I think the major downside would honestly be the loss of free time. If you’ve never worked with horses before then you might not realize this but a simple day at the barn can turn into an extra 2 to 3 hours. This might not be such a big deal if I didn’t have a boyfriend. With J moving to Raleigh for law school it’s going to fall on me to be able to travel back and forth more because he’s going to be studying with almost every waking moment. I know from experience that, generally, working with horses you don’t get holidays off, or snow days, or any days. Horses need care seven days a week and even on a farm with multiple people, everyone has a job and since one person has to always work, everyone has to work.
I’ll admit, that’s a little selfish of me at this point. I do need a job. But, besides being selfish about my free time, I also need a job that’s going to help me pay my taxes right now because any money not going straight to the government at this point is going to getting me back out of debt and going to my animals care (Bella really needs to see her chiro again and I’d really like to check her saddle fit with someone in the near future as well, Cher is just old af and I need to be able to ensure that she can go to the vet when anything happens with her). I need to pay up everything I currently owe and save up for possibly moving next year to be with J while he goes through school. So having a job that takes my taxes out automatically would be a huge bonus. It would be one less thing I need to seriously budget for.
My heart tells me to chase the horse job. Because my heart really misses working outside, working with horses being in a barn, having a huge community like that. I love the barn Bella is at but, obviously, I’m paying them. My brain is telling me that the more practical thing is to chase this office job I have an interview for. Either way I know that the barn isn’t hiring until mid-August while she interviews other people, and if I get a good job offer before then for something that’s going to withhold taxes and allow me to get some more accounting type experience, I’m likely going to take it.
Sometimes following your heart isn’t the right thing to do.

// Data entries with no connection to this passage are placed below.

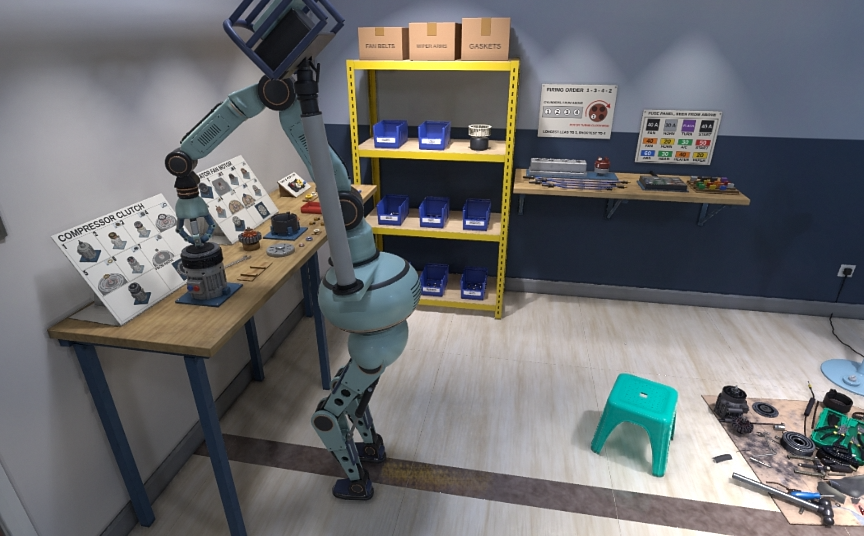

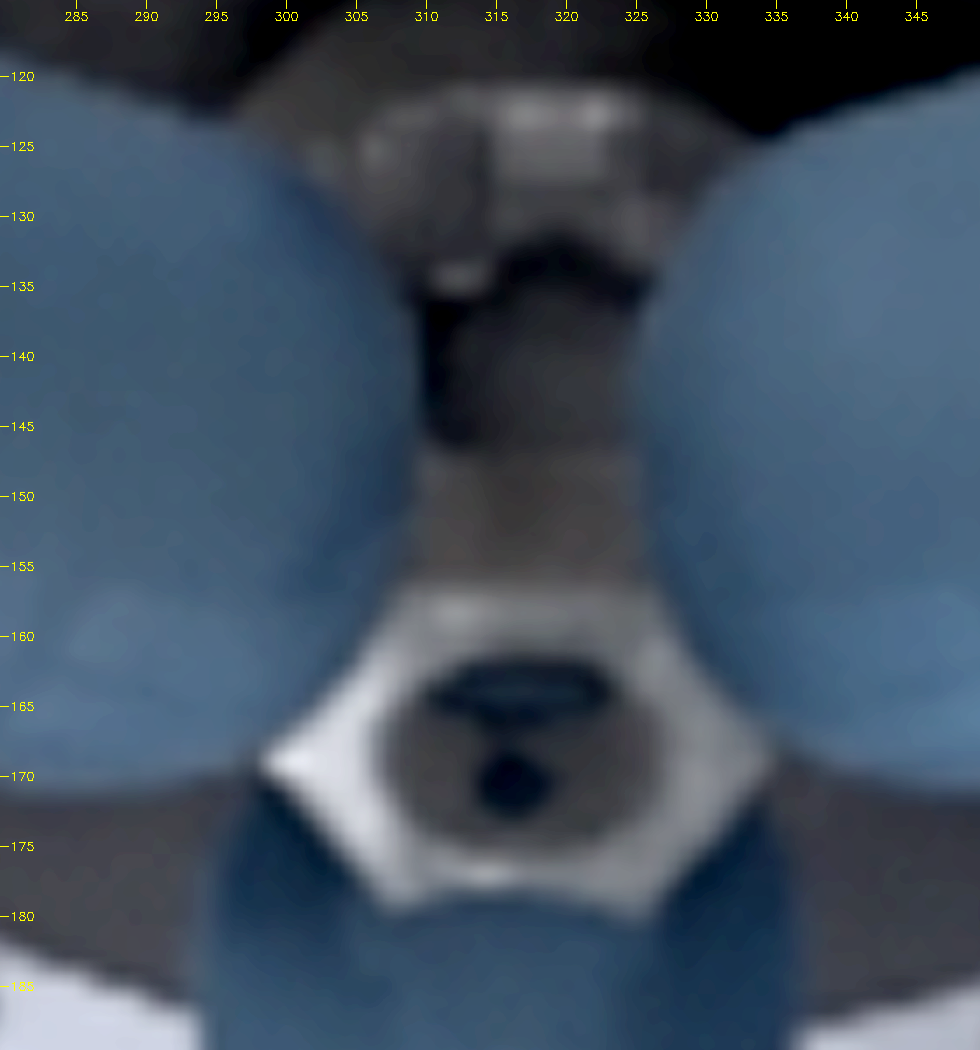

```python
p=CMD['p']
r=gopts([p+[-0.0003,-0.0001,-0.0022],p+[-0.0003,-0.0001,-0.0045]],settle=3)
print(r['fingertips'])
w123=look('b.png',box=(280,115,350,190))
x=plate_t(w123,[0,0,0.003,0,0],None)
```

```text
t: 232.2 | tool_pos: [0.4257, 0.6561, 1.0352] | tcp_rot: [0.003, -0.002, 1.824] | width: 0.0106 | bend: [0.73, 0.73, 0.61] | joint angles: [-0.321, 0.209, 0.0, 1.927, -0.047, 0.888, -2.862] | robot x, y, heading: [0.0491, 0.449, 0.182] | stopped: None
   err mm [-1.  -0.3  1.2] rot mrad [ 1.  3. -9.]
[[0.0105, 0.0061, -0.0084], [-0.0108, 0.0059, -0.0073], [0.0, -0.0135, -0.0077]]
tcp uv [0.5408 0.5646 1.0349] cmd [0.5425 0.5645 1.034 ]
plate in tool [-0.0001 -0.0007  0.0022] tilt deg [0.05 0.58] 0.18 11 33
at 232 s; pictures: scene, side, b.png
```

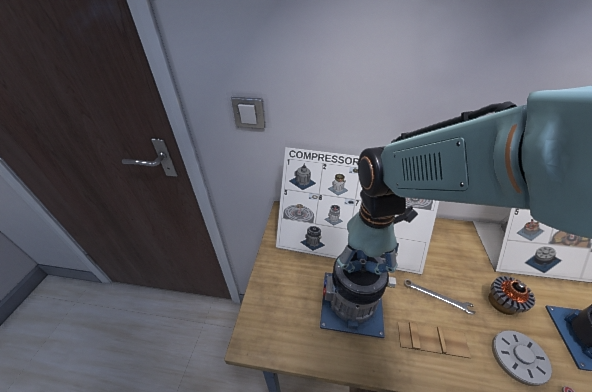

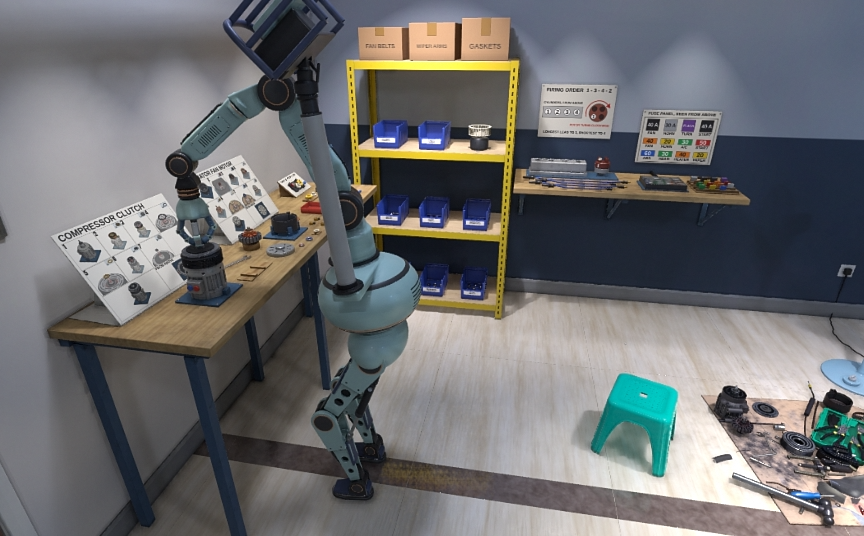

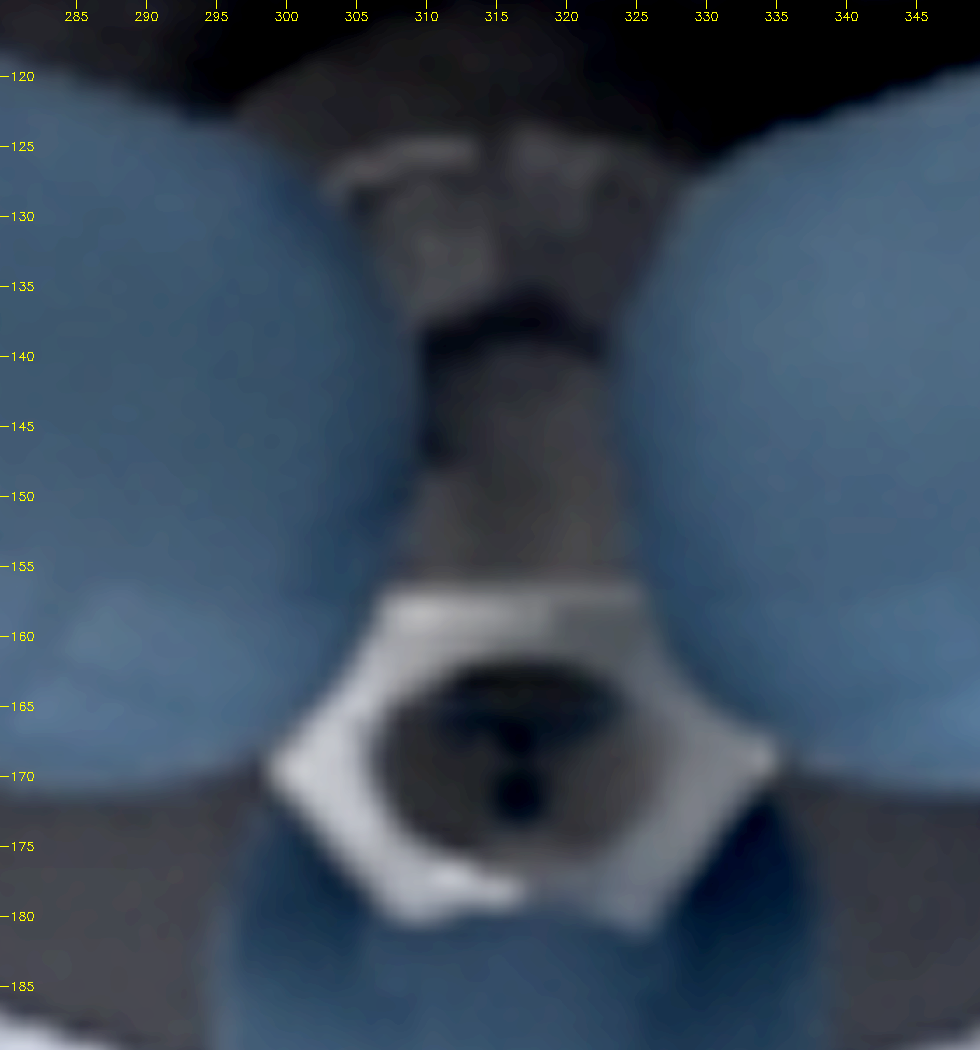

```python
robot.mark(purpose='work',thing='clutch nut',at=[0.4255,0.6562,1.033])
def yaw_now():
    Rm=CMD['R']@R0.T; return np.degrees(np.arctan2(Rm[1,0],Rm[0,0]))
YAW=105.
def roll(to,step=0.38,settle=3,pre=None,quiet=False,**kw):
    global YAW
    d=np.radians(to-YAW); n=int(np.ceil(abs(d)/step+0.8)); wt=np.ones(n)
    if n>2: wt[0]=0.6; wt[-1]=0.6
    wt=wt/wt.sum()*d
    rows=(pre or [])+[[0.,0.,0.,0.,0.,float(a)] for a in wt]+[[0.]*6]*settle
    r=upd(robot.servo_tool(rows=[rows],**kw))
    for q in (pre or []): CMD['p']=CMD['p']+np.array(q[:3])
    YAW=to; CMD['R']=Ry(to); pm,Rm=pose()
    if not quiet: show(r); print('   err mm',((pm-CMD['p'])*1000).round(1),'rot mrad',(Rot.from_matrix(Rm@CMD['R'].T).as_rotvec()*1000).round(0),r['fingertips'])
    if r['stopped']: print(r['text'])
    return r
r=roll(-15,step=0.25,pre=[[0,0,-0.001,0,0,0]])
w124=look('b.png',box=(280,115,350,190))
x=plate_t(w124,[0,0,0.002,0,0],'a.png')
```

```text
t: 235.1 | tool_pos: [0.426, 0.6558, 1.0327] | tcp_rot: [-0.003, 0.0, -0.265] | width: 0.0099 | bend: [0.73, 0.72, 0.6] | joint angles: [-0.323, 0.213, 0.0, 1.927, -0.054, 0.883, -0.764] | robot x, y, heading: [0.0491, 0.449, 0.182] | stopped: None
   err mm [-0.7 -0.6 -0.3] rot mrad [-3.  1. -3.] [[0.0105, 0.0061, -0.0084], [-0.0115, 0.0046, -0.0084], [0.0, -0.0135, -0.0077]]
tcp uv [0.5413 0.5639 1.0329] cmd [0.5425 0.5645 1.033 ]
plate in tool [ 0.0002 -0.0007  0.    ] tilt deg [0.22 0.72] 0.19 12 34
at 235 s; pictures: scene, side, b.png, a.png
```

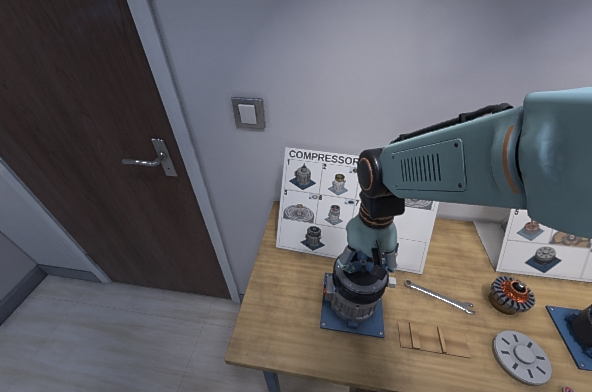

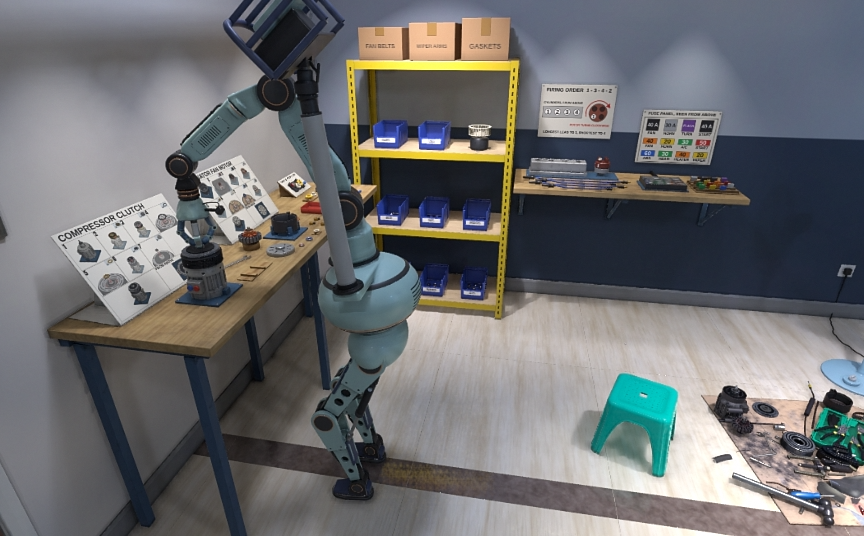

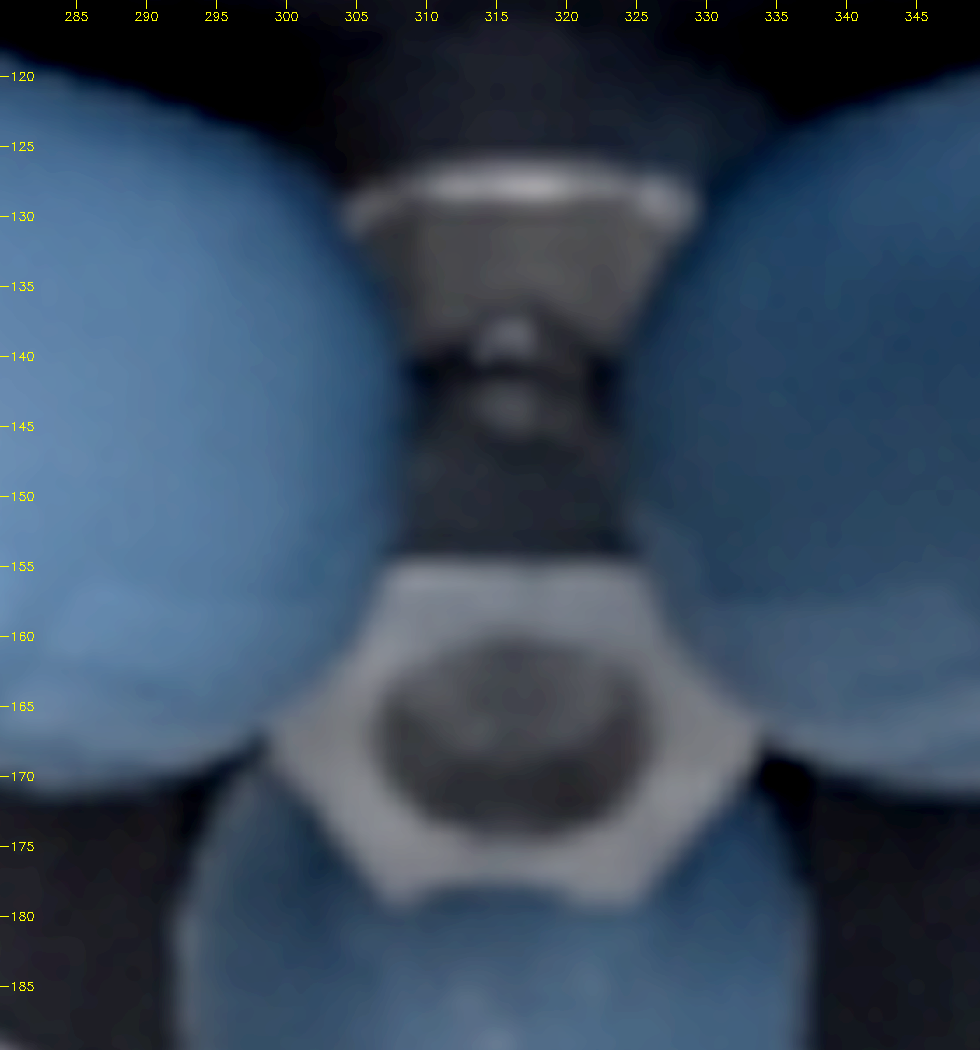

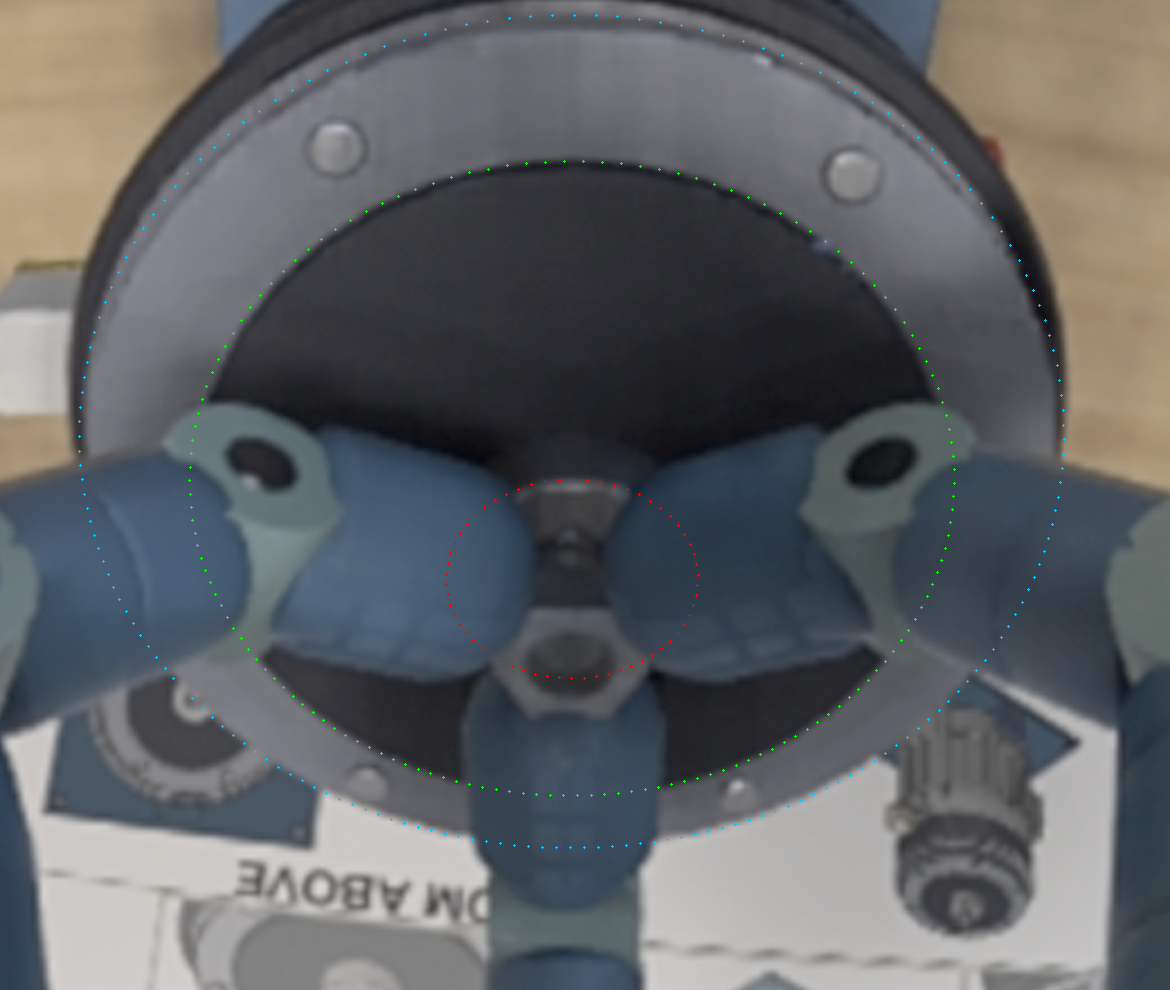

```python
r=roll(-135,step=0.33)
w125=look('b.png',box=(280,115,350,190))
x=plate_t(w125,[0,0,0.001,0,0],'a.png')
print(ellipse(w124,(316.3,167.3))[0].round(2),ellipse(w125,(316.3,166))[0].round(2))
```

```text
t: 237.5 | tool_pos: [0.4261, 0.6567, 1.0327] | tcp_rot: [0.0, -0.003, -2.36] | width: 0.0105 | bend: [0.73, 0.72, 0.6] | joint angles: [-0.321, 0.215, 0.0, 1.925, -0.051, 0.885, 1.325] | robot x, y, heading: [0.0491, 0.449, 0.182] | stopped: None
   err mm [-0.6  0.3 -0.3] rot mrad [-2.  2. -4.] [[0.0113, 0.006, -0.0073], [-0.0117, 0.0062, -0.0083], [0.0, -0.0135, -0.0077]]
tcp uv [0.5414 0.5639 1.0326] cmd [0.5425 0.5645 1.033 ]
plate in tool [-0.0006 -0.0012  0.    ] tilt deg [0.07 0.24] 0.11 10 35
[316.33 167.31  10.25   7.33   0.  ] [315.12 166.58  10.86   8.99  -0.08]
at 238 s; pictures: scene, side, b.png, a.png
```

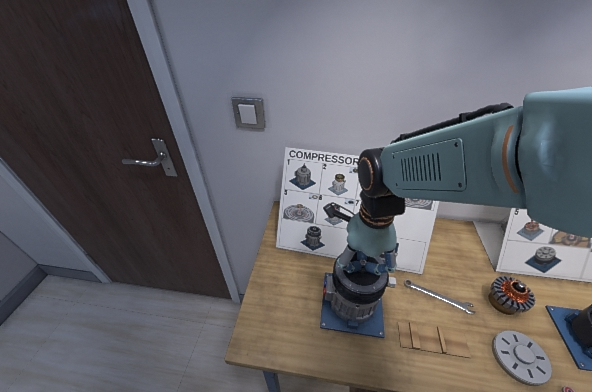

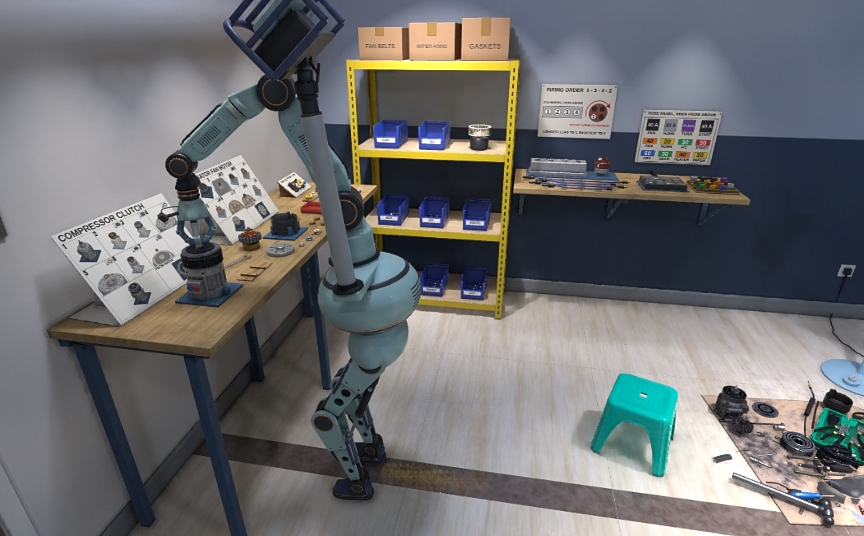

Because while I know I could love and handle another barn job, even in the best possible situation I could ever have gotten it still doesn’t mentally feel right. There are still some major issues that would fall on my shoulders, and right now I need life to be a little easier. But knowing these things really doesn’t change the dilemma. I want what I want, and now I have to convince myself that I might actually be better off without it. No matter how amazing the opportunity might be. Besides, I might not even get offered the job.